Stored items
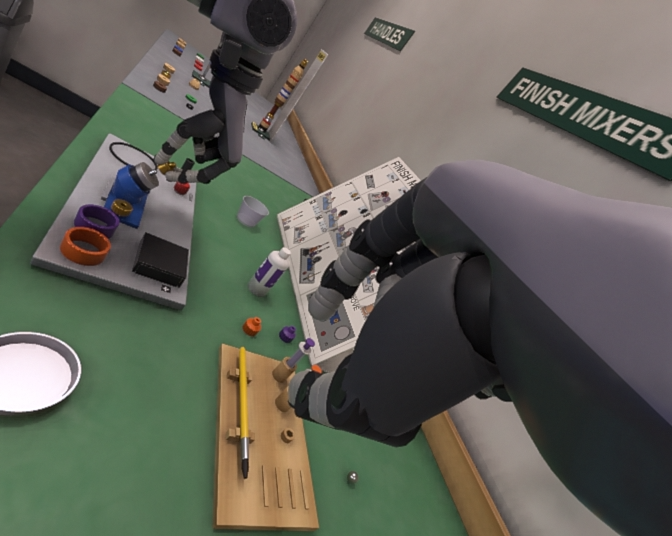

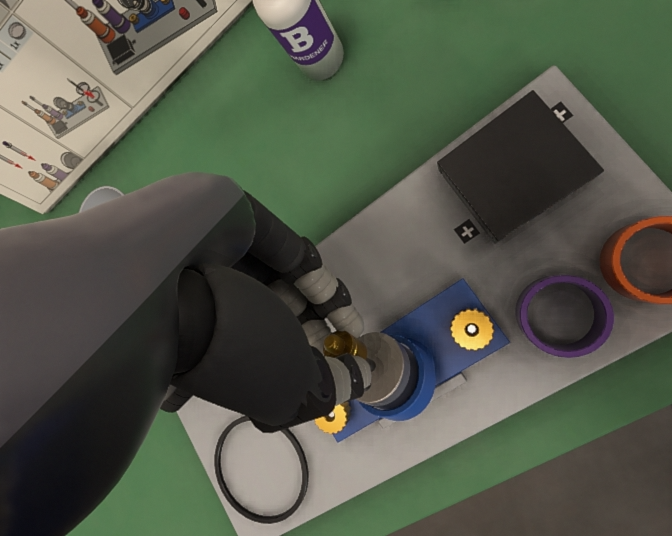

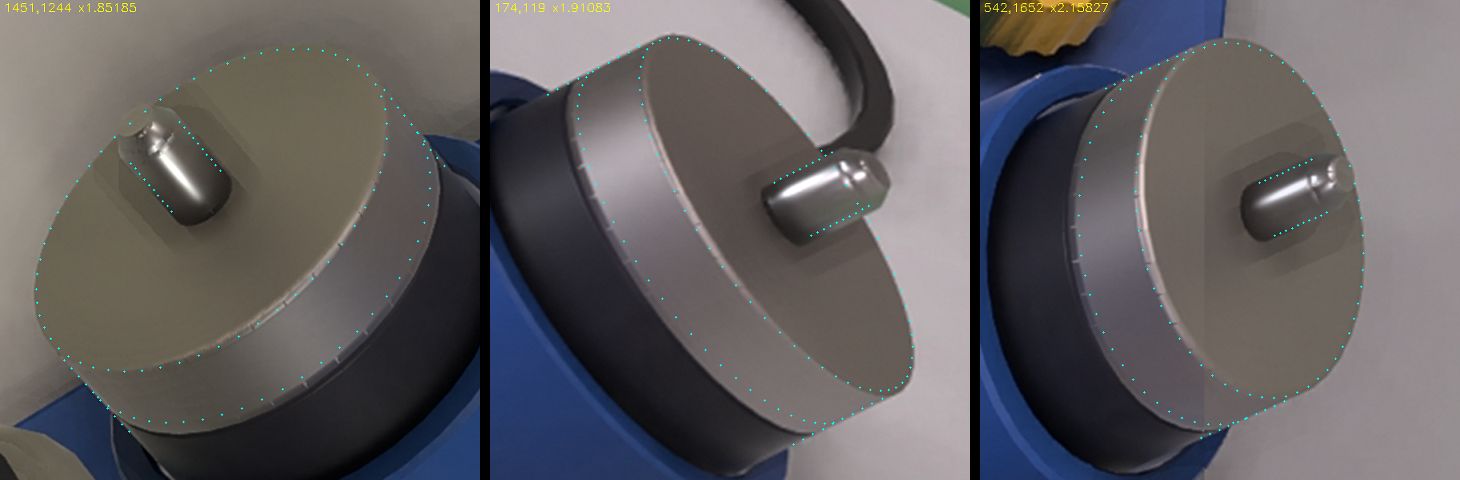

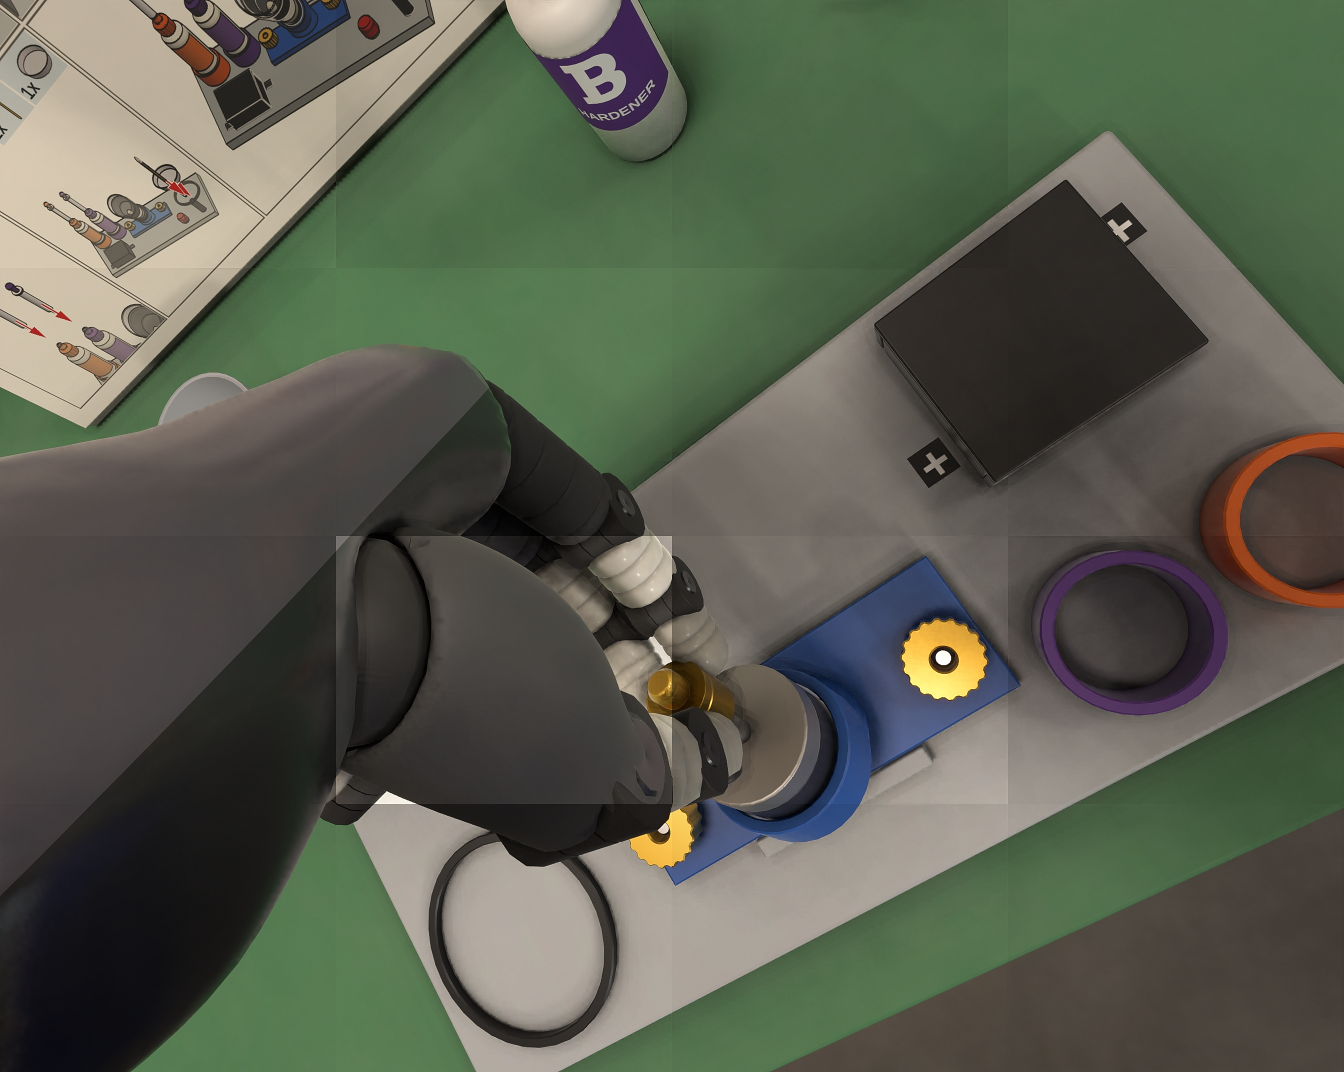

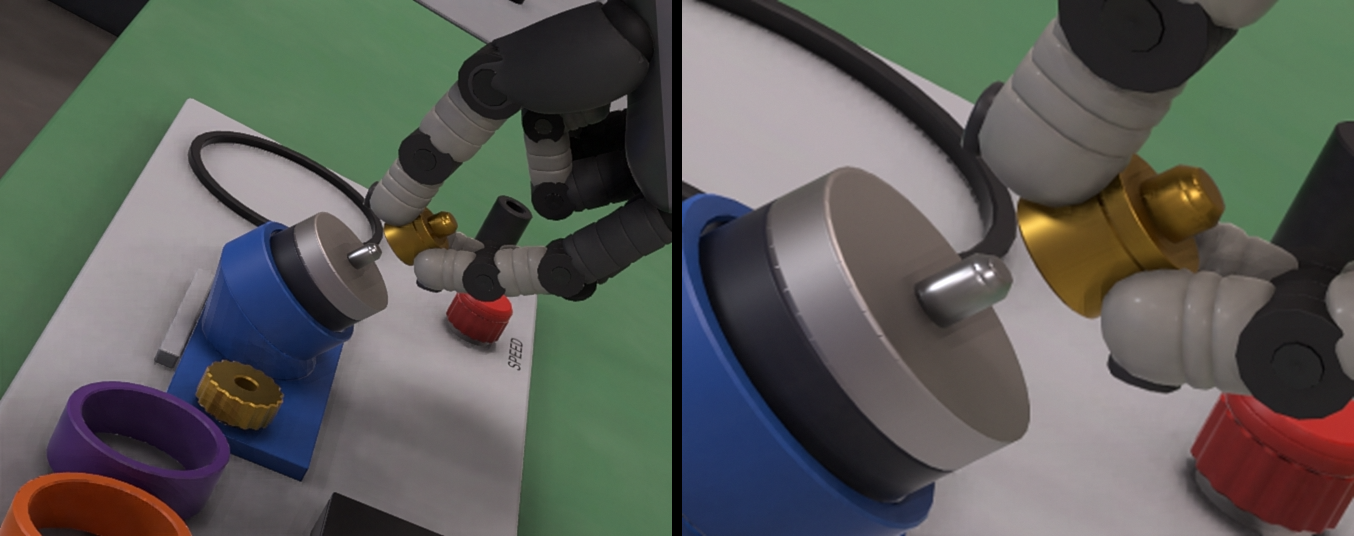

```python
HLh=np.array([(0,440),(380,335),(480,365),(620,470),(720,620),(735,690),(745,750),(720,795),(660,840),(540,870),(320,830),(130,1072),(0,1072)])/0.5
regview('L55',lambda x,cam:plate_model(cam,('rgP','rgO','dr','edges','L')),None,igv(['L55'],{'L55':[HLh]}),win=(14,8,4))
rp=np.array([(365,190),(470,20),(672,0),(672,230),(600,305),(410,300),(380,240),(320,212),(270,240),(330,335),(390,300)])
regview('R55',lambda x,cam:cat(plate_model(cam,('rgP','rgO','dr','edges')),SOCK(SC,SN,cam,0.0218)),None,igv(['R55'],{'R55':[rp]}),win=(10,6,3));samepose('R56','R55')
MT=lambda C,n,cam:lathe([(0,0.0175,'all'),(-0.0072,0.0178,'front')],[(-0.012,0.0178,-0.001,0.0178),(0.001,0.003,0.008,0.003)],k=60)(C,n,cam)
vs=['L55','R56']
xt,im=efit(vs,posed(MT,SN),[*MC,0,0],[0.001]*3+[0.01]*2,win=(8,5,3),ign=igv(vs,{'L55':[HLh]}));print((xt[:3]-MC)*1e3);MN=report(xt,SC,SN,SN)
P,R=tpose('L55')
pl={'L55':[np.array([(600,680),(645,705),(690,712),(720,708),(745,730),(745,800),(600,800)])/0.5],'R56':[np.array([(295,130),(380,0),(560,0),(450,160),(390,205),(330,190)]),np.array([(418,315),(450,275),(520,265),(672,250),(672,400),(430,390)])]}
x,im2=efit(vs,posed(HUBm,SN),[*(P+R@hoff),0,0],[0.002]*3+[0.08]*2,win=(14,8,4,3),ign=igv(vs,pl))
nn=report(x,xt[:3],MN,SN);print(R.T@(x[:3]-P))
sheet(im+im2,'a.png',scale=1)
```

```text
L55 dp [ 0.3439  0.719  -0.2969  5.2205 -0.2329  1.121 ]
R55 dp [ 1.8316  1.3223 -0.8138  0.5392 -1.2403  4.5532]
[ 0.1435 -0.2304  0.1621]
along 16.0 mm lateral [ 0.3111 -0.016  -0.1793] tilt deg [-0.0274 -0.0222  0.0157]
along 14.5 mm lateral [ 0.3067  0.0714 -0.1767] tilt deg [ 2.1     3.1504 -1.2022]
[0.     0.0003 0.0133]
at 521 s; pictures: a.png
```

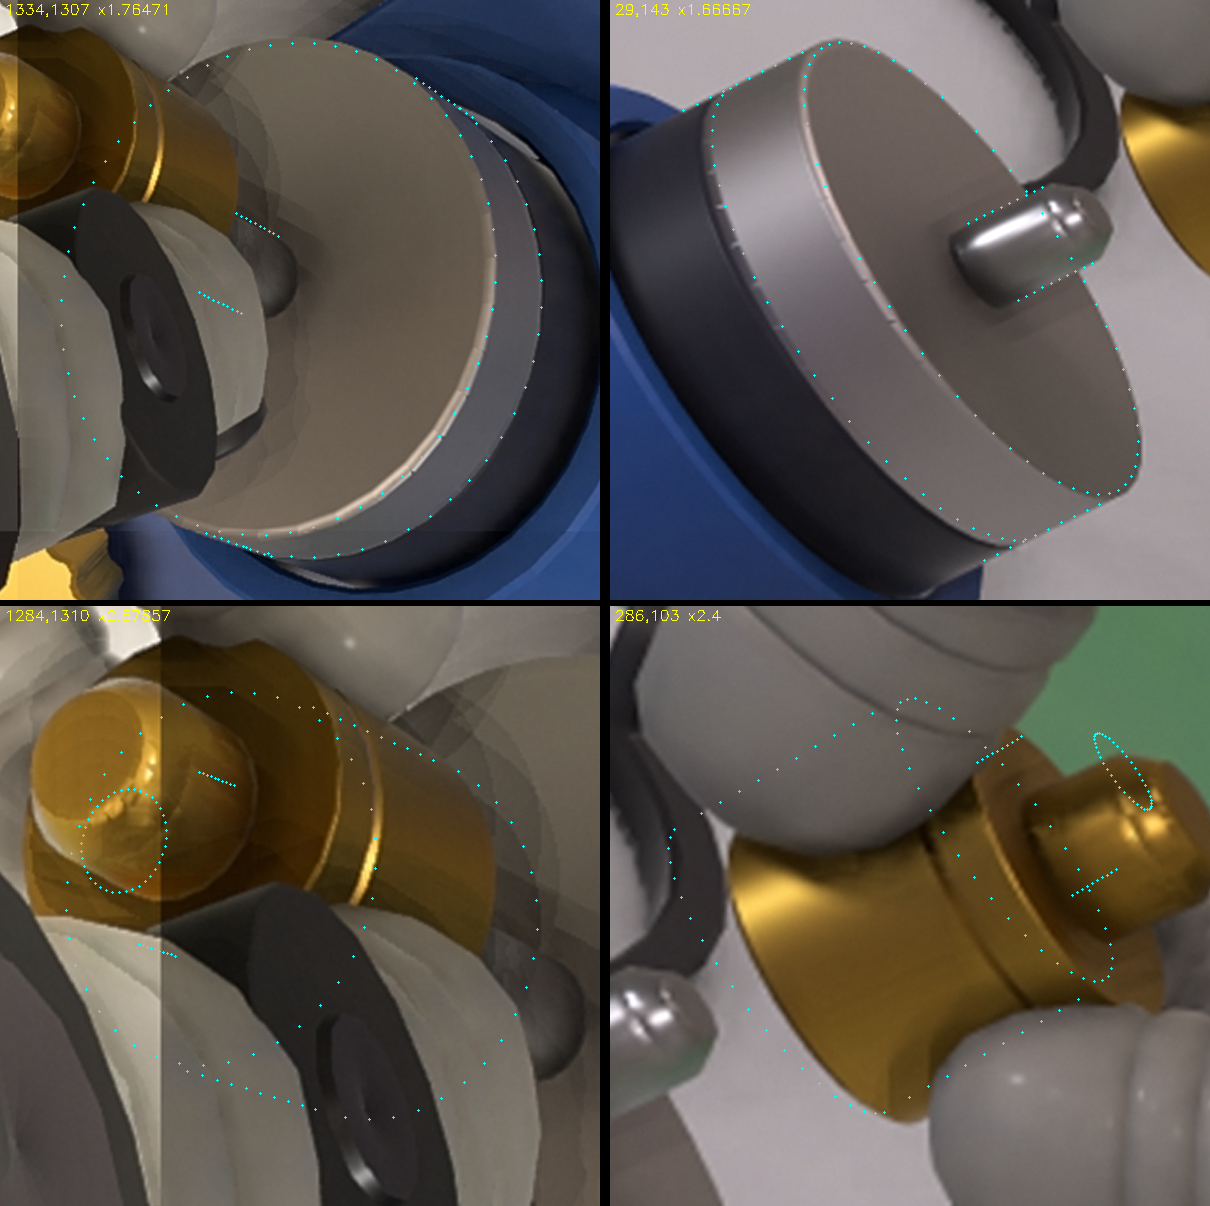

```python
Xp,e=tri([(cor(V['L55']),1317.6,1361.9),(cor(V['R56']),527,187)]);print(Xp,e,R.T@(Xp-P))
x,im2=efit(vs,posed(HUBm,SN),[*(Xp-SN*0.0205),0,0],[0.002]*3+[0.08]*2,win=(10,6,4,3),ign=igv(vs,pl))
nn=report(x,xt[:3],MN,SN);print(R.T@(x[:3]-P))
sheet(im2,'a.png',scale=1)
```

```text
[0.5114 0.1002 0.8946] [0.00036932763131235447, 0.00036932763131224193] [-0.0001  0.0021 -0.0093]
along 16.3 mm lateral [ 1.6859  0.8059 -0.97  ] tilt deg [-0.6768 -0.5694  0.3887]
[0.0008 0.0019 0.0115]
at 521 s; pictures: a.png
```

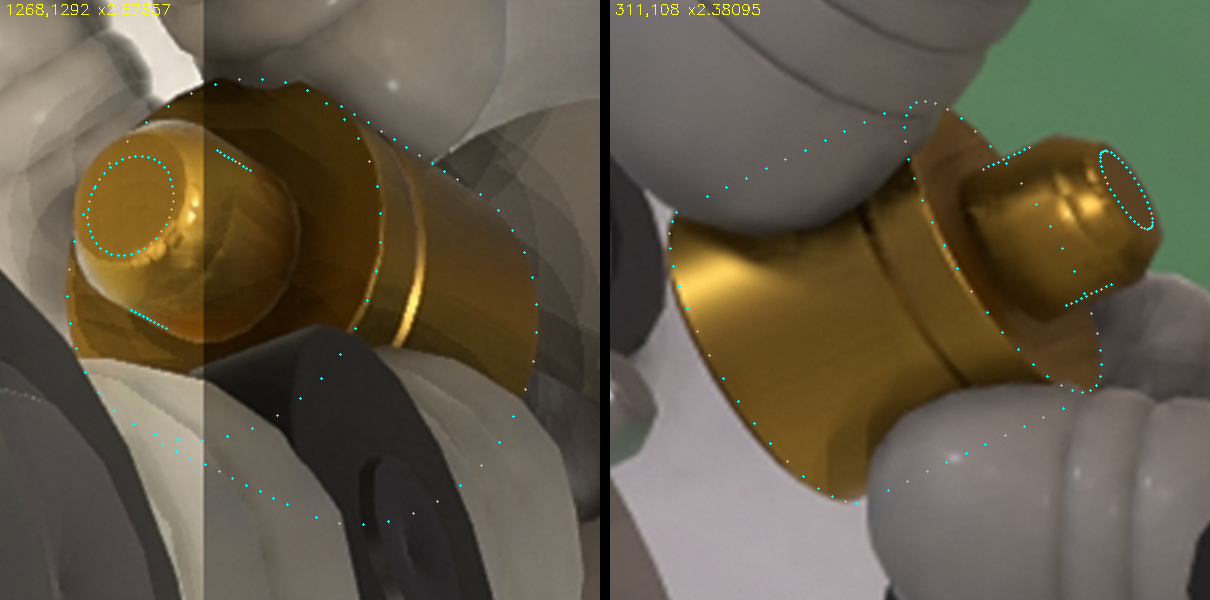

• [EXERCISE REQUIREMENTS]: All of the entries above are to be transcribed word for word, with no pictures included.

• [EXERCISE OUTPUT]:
```python
HLh=np.array([(0,440),(380,335),(480,365),(620,470),(720,620),(735,690),(745,750),(720,795),(660,840),(540,870),(320,830),(130,1072),(0,1072)])/0.5
regview('L55',lambda x,cam:plate_model(cam,('rgP','rgO','dr','edges','L')),None,igv(['L55'],{'L55':[HLh]}),win=(14,8,4))
rp=np.array([(365,190),(470,20),(672,0),(672,230),(600,305),(410,300),(380,240),(320,212),(270,240),(330,335),(390,300)])
regview('R55',lambda x,cam:cat(plate_model(cam,('rgP','rgO','dr','edges')),SOCK(SC,SN,cam,0.0218)),None,igv(['R55'],{'R55':[rp]}),win=(10,6,3));samepose('R56','R55')
MT=lambda C,n,cam:lathe([(0,0.0175,'all'),(-0.0072,0.0178,'front')],[(-0.012,0.0178,-0.001,0.0178),(0.001,0.003,0.008,0.003)],k=60)(C,n,cam)
vs=['L55','R56']
xt,im=efit(vs,posed(MT,SN),[*MC,0,0],[0.001]*3+[0.01]*2,win=(8,5,3),ign=igv(vs,{'L55':[HLh]}));print((xt[:3]-MC)*1e3);MN=report(xt,SC,SN,SN)
P,R=tpose('L55')
pl={'L55':[np.array([(600,680),(645,705),(690,712),(720,708),(745,730),(745,800),(600,800)])/0.5],'R56':[np.array([(295,130),(380,0),(560,0),(450,160),(390,205),(330,190)]),np.array([(418,315),(450,275),(520,265),(672,250),(672,400),(430,390)])]}
x,im2=efit(vs,posed(HUBm,SN),[*(P+R@hoff),0,0],[0.002]*3+[0.08]*2,win=(14,8,4,3),ign=igv(vs,pl))
nn=report(x,xt[:3],MN,SN);print(R.T@(x[:3]-P))
sheet(im+im2,'a.png',scale=1)
```

```text
L55 dp [ 0.3439  0.719  -0.2969  5.2205 -0.2329  1.121 ]
R55 dp [ 1.8316  1.3223 -0.8138  0.5392 -1.2403  4.5532]
[ 0.1435 -0.2304  0.1621]
along 16.0 mm lateral [ 0.3111 -0.016  -0.1793] tilt deg [-0.0274 -0.0222  0.0157]
along 14.5 mm lateral [ 0.3067  0.0714 -0.1767] tilt deg [ 2.1     3.1504 -1.2022]
[0.     0.0003 0.0133]
at 521 s; pictures: a.png
```


```python
Xp,e=tri([(cor(V['L55']),1317.6,1361.9),(cor(V['R56']),527,187)]);print(Xp,e,R.T@(Xp-P))
x,im2=efit(vs,posed(HUBm,SN),[*(Xp-SN*0.0205),0,0],[0.002]*3+[0.08]*2,win=(10,6,4,3),ign=igv(vs,pl))
nn=report(x,xt[:3],MN,SN);print(R.T@(x[:3]-P))
sheet(im2,'a.png',scale=1)
```

```text
[0.5114 0.1002 0.8946] [0.00036932763131235447, 0.00036932763131224193] [-0.0001  0.0021 -0.0093]
along 16.3 mm lateral [ 1.6859  0.8059 -0.97  ] tilt deg [-0.6768 -0.5694  0.3887]
[0.0008 0.0019 0.0115]
at 521 s; pictures: a.png
```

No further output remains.